In 1995, Jill Wentzel in her book documenting the leftist slideaway of liberals in South Africa into political correctness during the 1980s, The Liberal Slideaway, named the IRR as one of the liberal organisations that had not abandoned its liberal roots. In fact, in 1999, the IRR and the Friedrich Naumann Foundation co-hosted a conference and co-published a book about the toxicity of political correctness then infecting broader South African society.
The contemporary ‘shift’ by the IRR, in other words, is a mischaracterisation. If there had been a shift, it was likely very early in the organisation’s history, because at least since the mid-1950s, the IRR had condemned leftist radicalism, as it does today, just as it condemned Apartheid. The organisation has always had more liberal and less liberal people involved, and like all membership-based entities has had slight changes in its identity over the years. The IRR’s dedication to individual liberty, understood to include economic liberty, has however not been shaken to any notable extent.
And it is on this conceptualisation of individual liberty that one must further question Southall’s bona fides in this discourse.
To treat property rights and firearms rights as somehow separate from individual rights is to completely misunderstand the concepts at play. An individual without the right to freely own and alienate property, or the right to defend themselves in a country with no police service whatsoever to speak of, is not an individual with recognised rights. Black South Africans were denied property rights and that, quite directly, condemned them to a century of poverty.

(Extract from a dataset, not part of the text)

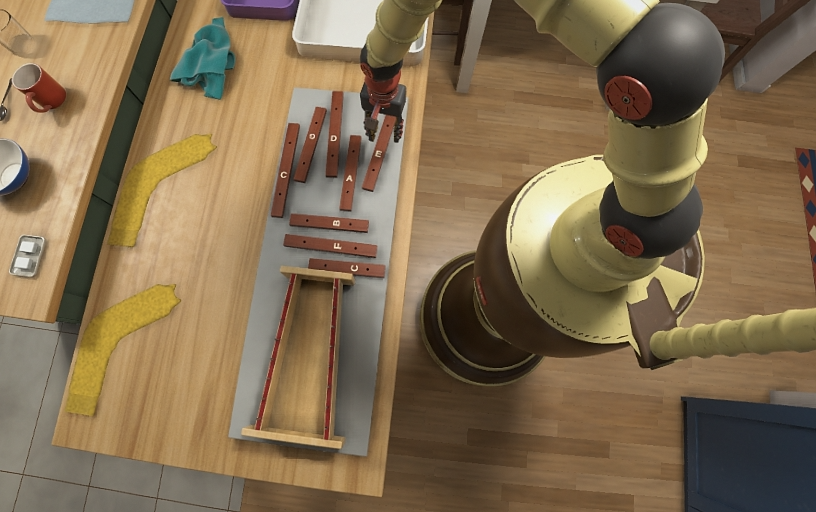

Black South Africans were also progressively disarmed by successive regimes, mostly prior to the unification of South Africa. Gideon Joubert documents in Paratus these successive clampdowns by governments on black firearm ownership. He also mentions a letter by John Tengo Jabavu to the Cape Argus about a disarmament law. Jabavu wrote:
‘From the very outset the natives knew that it has been the intention of the present government to disarm every black man, merely because he is black, to gain popularity from a section of the colonists, whose aim it is to reduce the natives to non-entity for its own selfish ends. Let the press, politicians and constituencies guard against this despotism.’
Jabavu’s son, Davidson, was one of the co-founders of the IRR.

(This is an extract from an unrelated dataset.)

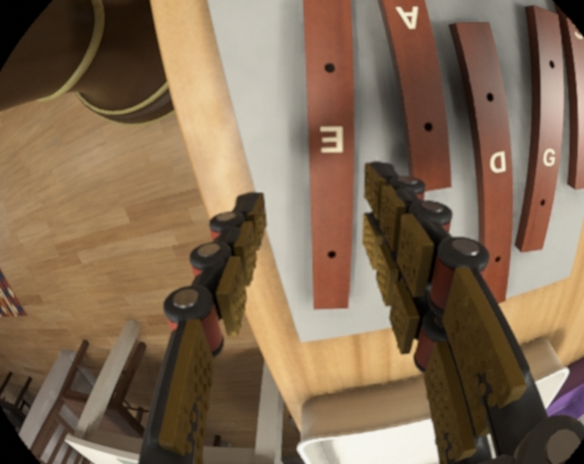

The IRR has never [been] cowed by political correctness. It did not back off when the Apartheid government’s intellectuals accused it of ‘socialism’ and it will not back off when the Transformationist government’s intellectuals accuse it of ‘conservatism’.
That is, after all, the lot of the liberal: The left thinks we are ‘right’ and the right thinks we are ‘left’. This does not place us in the centre, but on a completely different political paradigm that is completely incomprehensible to statist ideologues like Southall. This political paradigm, to the shock of many, simply observes that people are inborn with an entitlement to be free, and this inborn entitlement nobody may take away.